La sécurisation, la conservation et l’entretien des traces des anciennes civilisations qui avaient transité dans notre pays sont les objectifs assignés à la nouvelle équipe dirigeante de l’OGEBC. Le mégaprojet culturel mort-né, en l’occurrence le Centre arabe d’archéologie (CAA), annoncé en grande pompe, avait été érigé à Tipasa et équipé par le ministère de la Culture à la suite d’un curieux et incompréhensible désengagement des pays arabes.

Le mutisme de l’Arab league educational, cultural, scientific organization (Alecso), qui n’est autre que l’Unesco des pays arabes, sur le retrait des 21 pays arabes, avait suscité des commentaires. Le ministère de la Culture a décidé d’installer une annexe de l’OGEBC, le siège du Centre national de recherches archéologiques (CNRA), et enfin l’Ecole nationale de conservation et de restauration des biens culturels (ENCRBC) dans ce joyau architectural. Une infrastructure très utile et vitale pour les universitaires et chercheurs algériens, d’autant plus qu’un institut d’archéologie existe à l’université de Tipasa.

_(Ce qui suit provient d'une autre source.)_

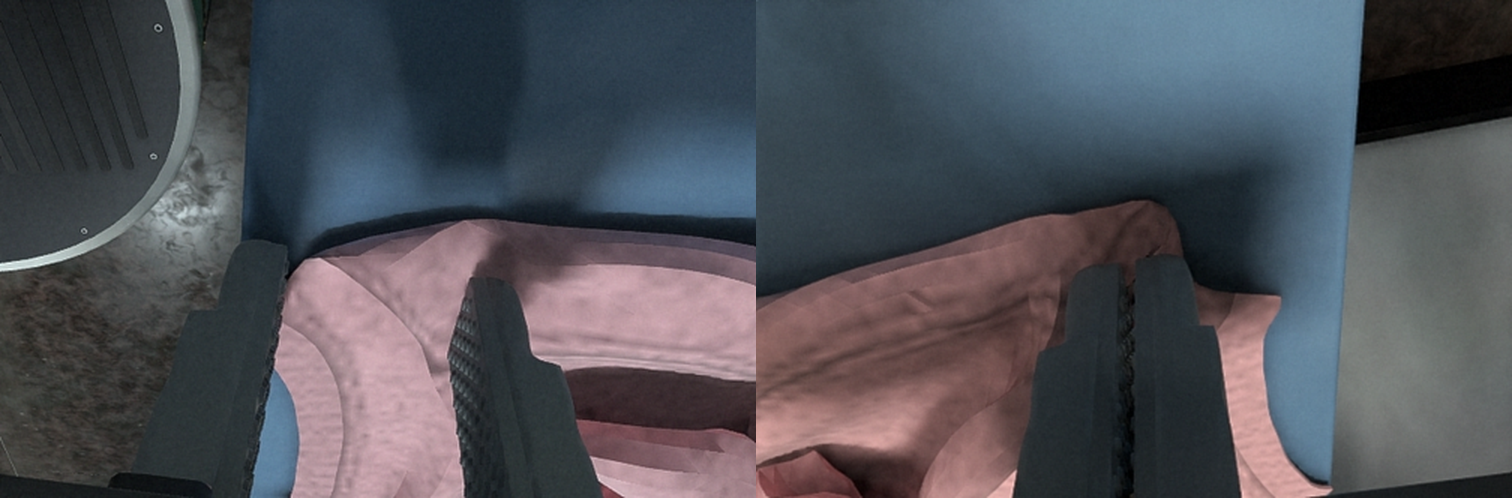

Le département ministériel du Dr Bendouda Malika compte soumettre à l’Unesco un projet de formation du personnel en charge des sites dans moult domaines, relatifs à la prise en charge du patrimoine culturel, à la suite d’un commun accord entre les deux institutions. L’Algérie, une nation pourvue d’une superficie qui avoisine les 2,4 millions de km2, est le plus grand pays d’Afrique, dans le monde arabe et dans le bassin méditerranéen. La richesse et les variétés de son patrimoine culturel matériel et immatériel se trouvent dans chaque wilaya.

La société civile est appelée à réagir pour valoriser tous ces atouts afin d’imposer le secteur de la culture dans le développement économique du pays. Les perspectives sont immenses. La sauvegarde, la protection, l’entretien et enfin la valorisation de toutes ces richesses devront impliquer les citoyens, en aval du soutien et de l’accompagnement des pouvoirs publics sont incontournables.

Il y va de l’intérêt général afin d’assurer une autre vie, pour ce qui reste de ces patrimoines, après tant de décennies d’agressions. La stérile volonté locale entrave la stricte application des textes de lois en matière de préservation de ces richesses culturelles.